In other projects, we are improving methods to detect the SARS-CoV-2 virus in large numbers of individuals (ref. 6).
4. Publications
4.1 Journals
- Zeberg, H., Kelso, J., & Pääbo, S. The Neandertal progesterone receptor. Molecular Biology and Evolution 37(9), doi.org/10.1093/molbev/msaa119, (2020).
- Zeberg, H., Dannemann, M., Sahlholm, K., Tsuo, K., Maricic, T., Wiebe, V., Hevers, W., Robinson, H. P., Kelso, J., & Pääbo, S. A Neandertal sodium channel increases pain sensitivity in present-day humans. Current Biology 30(17), 3465-3469, doi.org/10.1016/j.cub.2020.06.045 (2020).
- Zeberg, H., & Pääbo, S. The major genetic risk factor for severe COVID-19 is inherited from Neanderthals. Nature 587, 610-612, doi.org/10.1038/s41586-020-2818-3 (2020).
- Zeberg, H., & Pääbo, S. A genomic region associated with protection against severe COVID-19 is inherited from Neandertals. Proceedings of the National Academy of Sciences, doi.org/10.1073/pnas.2026309118 (2021).

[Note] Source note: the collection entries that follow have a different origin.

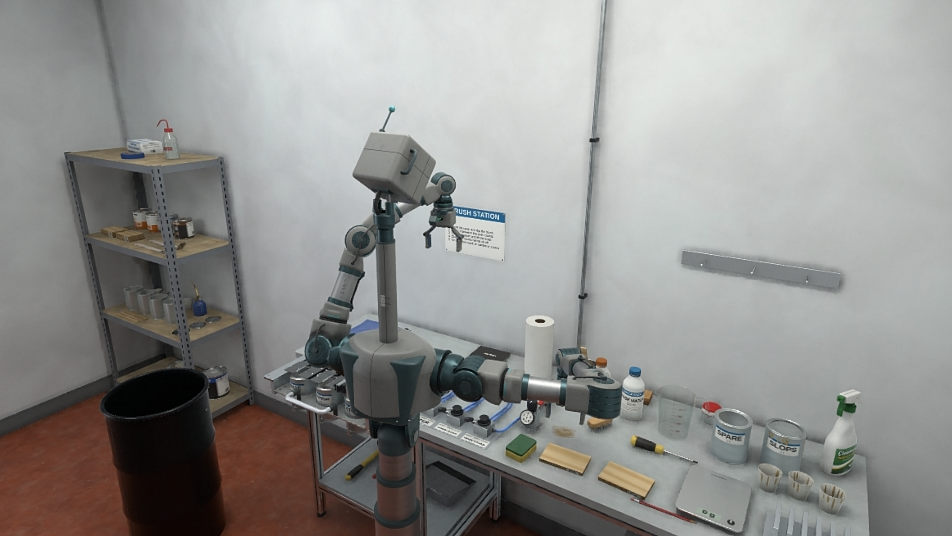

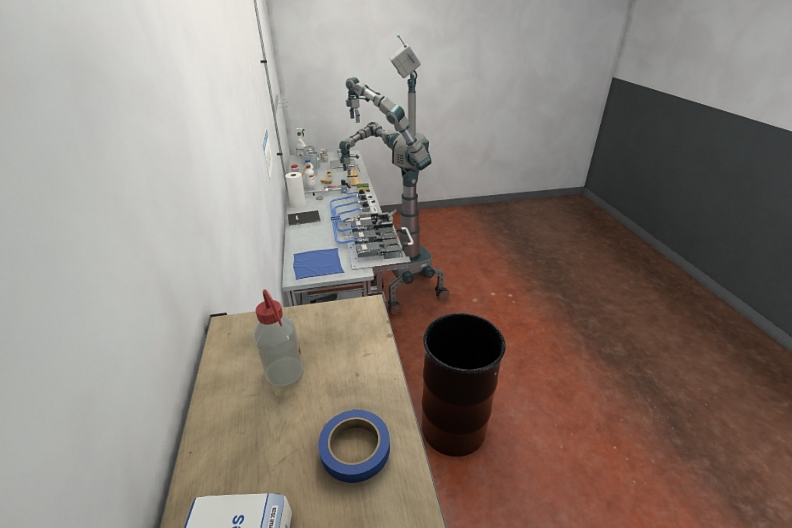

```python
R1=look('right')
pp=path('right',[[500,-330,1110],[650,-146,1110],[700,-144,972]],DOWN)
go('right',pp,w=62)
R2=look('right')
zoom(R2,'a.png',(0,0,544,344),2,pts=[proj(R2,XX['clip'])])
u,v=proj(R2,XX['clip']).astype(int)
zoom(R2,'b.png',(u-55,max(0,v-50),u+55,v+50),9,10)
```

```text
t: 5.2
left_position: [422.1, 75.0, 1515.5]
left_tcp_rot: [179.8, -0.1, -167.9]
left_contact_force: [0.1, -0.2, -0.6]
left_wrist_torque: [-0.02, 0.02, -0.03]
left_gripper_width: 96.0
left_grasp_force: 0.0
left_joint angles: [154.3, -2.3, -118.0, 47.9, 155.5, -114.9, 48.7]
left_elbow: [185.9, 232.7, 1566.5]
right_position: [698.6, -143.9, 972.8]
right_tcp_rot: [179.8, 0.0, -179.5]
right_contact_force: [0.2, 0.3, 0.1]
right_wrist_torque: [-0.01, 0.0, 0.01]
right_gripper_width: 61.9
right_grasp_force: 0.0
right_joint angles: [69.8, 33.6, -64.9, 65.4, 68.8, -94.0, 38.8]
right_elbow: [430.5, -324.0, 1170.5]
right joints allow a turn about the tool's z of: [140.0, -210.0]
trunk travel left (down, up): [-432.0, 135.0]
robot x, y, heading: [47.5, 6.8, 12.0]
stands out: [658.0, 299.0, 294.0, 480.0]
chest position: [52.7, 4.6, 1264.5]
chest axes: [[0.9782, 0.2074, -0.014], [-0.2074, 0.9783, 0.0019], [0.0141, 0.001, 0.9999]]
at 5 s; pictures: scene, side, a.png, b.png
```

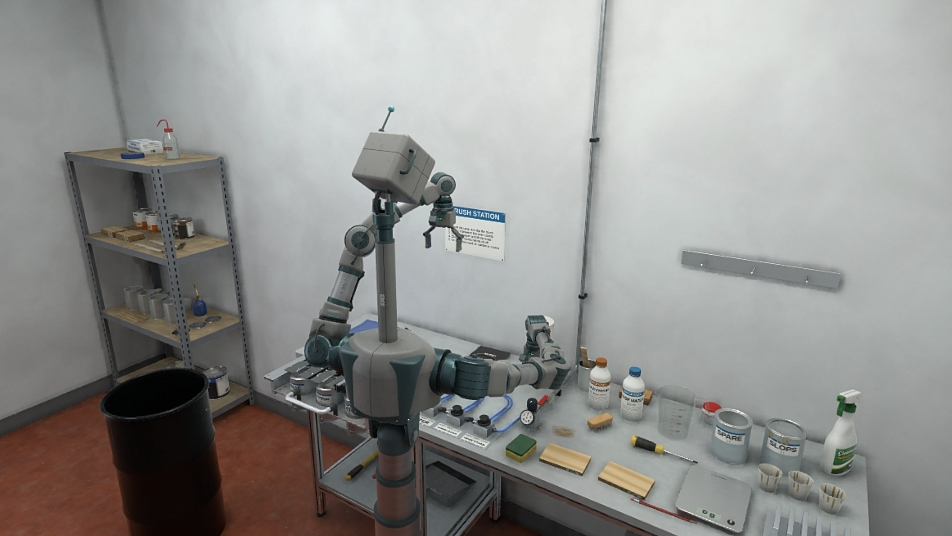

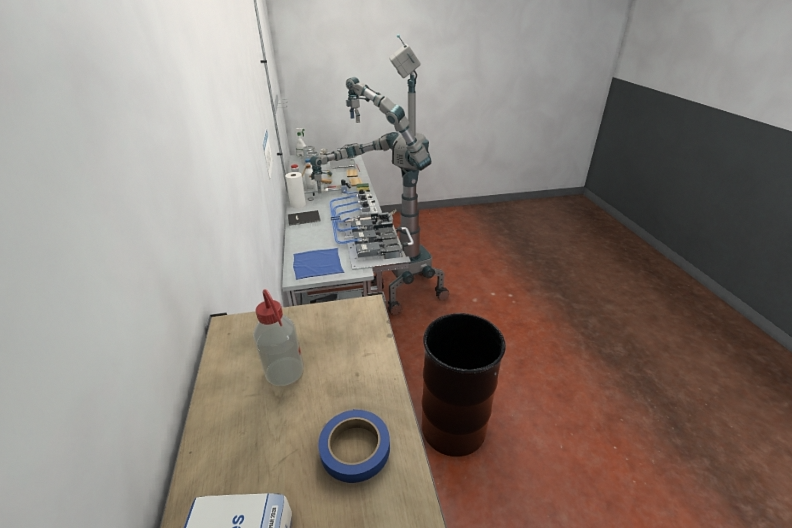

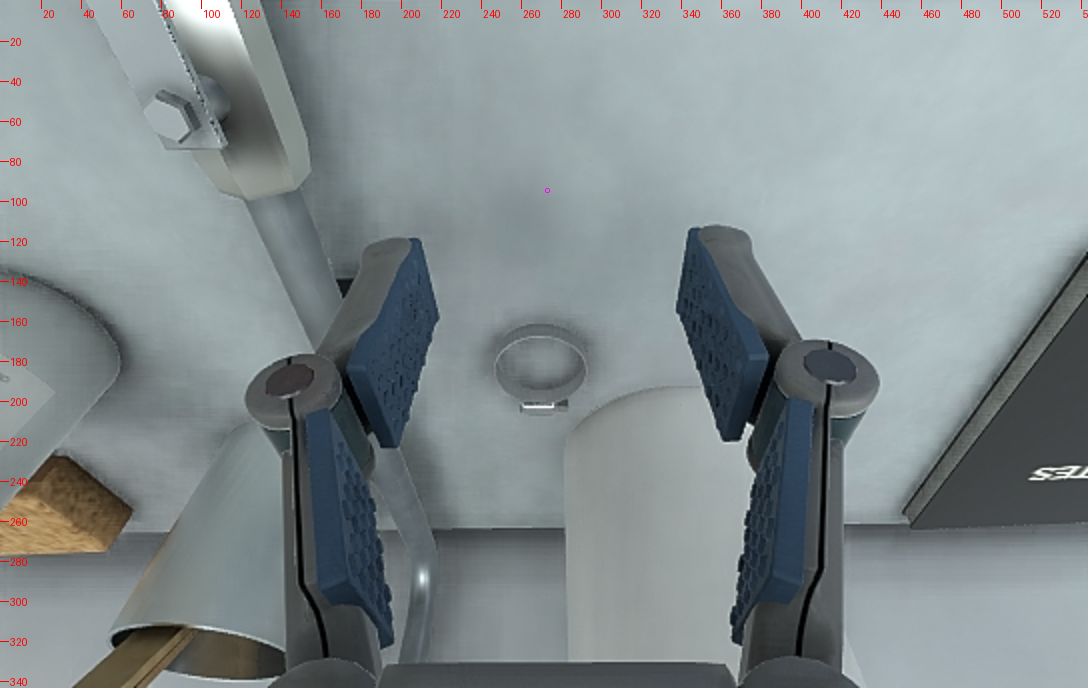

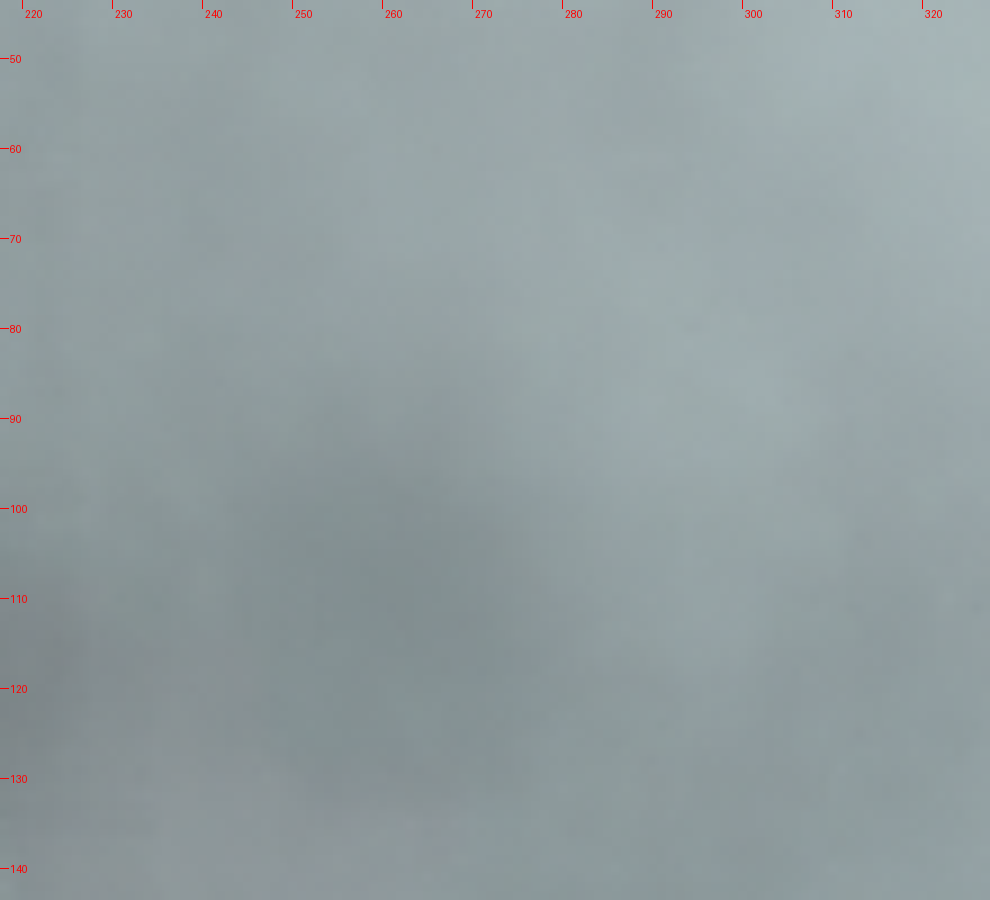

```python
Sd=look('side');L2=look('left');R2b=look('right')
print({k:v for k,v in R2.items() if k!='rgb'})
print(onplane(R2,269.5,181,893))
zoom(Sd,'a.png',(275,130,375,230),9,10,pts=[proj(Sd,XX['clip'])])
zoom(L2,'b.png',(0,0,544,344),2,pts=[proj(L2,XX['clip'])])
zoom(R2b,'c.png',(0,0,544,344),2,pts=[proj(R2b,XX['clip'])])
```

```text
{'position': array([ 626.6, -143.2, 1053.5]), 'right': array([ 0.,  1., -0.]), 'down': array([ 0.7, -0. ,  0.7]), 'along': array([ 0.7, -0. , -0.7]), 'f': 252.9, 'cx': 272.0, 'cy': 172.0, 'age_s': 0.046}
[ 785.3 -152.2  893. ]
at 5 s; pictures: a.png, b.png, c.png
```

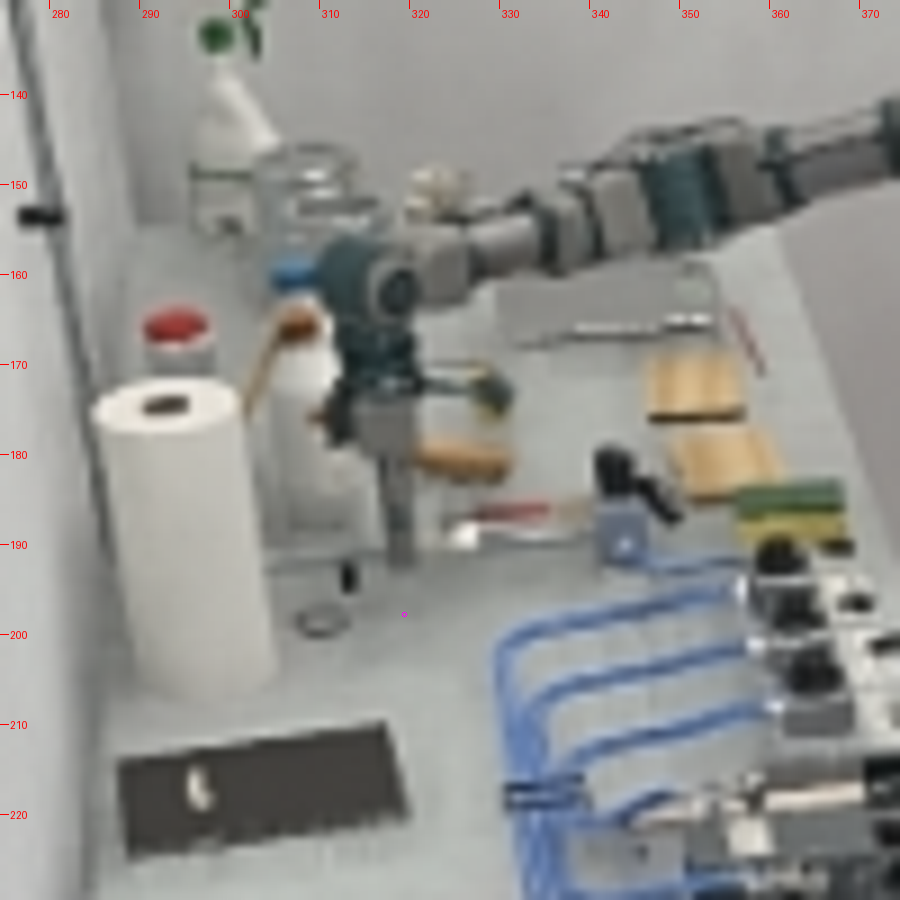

- Stepanova,V., Moczulska, K.E., Vacano, G., Kurochkin, I., Ju, X., Riesenberg, S., Macak, D., Maricic, D., Dombrowski, L., Schörnig, M., Anastassiadis, K., Baker, O., Naumann, R., Khrameeva, E., Vanushkina, A., Stekolshchikova, E., Egorova, A., Tkachev, A., Mazzarino, R., Duval, N., Zubkov, D., Giavalisco, P., Wilkinson II, T.G., Patterson, D., Khaitovich, P. & Pääbo, S. Reduced purine biosynthesis in humans after their divergence from Neandertals. eLIFE doi: 10.7554/eLife.58741 (2021).
- Bokelmann, L., Nickel, O., Maricic, T., Pääbo, S., Meyer, M., Borte, S., & Riesenberg, S. Point-of-care bulk testing for SARS-CoV-2 by combining hybridization capture with improved colorimetric LAMP. Nature Communications 12(1): 1467. doi.org/10.1038/s41467-021-21627-0 (2021).